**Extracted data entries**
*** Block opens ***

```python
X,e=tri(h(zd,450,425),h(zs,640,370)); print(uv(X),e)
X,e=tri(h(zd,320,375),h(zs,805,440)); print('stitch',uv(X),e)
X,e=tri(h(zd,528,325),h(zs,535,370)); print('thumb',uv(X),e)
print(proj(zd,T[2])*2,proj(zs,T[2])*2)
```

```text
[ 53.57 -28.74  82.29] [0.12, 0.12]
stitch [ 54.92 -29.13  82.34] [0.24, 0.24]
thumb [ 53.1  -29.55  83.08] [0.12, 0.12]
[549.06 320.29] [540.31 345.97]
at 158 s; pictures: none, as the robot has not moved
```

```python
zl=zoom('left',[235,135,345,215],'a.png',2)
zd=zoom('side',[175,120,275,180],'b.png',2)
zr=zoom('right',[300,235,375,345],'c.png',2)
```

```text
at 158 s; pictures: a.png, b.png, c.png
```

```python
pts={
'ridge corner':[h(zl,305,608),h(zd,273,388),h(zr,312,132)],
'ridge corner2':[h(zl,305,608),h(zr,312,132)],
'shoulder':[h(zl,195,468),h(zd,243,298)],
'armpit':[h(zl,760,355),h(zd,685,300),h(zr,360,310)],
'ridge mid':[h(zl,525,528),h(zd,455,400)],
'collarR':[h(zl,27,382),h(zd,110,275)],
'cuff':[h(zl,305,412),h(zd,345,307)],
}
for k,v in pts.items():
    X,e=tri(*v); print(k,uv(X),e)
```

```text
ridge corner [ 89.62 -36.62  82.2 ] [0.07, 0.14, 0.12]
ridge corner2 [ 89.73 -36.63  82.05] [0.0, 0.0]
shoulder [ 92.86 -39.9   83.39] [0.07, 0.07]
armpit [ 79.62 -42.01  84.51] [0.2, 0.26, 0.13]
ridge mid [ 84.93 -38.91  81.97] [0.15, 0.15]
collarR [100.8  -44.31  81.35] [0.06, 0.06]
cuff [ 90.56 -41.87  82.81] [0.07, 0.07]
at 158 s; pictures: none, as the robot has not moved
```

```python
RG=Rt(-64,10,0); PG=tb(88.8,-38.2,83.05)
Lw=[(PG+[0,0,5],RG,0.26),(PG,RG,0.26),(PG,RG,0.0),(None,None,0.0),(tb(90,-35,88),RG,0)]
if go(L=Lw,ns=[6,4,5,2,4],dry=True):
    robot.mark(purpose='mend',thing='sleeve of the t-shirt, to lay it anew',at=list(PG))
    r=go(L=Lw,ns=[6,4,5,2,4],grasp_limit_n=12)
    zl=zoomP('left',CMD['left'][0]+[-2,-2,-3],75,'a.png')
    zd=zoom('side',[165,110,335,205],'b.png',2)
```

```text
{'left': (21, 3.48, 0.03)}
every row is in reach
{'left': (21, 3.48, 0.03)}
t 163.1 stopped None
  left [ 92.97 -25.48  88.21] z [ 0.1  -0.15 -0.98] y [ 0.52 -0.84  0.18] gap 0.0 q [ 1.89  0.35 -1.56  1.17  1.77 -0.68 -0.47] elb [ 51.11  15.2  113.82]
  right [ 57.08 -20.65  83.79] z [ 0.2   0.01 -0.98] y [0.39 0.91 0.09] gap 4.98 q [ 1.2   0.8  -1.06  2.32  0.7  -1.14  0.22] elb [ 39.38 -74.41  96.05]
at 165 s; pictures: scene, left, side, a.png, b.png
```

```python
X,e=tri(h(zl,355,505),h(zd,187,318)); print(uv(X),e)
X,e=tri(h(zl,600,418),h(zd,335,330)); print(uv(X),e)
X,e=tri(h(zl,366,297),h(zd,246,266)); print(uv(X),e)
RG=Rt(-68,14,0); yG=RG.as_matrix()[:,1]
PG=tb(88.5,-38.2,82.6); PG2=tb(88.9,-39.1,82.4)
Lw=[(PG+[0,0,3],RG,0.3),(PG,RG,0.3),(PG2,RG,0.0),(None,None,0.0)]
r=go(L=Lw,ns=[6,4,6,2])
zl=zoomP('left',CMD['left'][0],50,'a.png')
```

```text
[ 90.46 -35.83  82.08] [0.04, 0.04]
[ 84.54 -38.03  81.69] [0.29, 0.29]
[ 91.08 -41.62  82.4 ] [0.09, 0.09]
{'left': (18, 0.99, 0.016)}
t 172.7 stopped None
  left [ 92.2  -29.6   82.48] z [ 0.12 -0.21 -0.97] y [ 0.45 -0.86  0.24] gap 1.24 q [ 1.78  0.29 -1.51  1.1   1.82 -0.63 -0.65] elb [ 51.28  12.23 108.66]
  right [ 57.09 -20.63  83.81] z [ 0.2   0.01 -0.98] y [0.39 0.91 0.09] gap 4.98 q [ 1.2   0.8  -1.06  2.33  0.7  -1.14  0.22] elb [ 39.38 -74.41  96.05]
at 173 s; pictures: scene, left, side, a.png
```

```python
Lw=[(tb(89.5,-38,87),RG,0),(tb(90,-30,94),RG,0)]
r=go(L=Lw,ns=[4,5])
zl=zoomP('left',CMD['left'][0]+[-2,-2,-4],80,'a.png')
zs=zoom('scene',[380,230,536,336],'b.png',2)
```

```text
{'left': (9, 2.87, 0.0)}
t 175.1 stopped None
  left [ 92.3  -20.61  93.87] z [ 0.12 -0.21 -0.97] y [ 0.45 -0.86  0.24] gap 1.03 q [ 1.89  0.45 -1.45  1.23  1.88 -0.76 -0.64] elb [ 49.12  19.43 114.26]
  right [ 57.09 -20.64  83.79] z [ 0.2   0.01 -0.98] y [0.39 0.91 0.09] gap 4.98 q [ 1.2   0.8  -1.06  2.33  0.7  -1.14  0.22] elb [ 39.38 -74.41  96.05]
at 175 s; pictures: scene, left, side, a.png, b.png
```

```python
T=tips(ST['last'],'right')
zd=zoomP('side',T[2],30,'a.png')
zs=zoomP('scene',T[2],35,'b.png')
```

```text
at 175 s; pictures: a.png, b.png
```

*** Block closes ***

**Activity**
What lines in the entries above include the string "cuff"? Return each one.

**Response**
'cuff':[h(zl,305,412),h(zd,345,307)],
cuff [ 90.56 -41.87  82.81] [0.07, 0.07]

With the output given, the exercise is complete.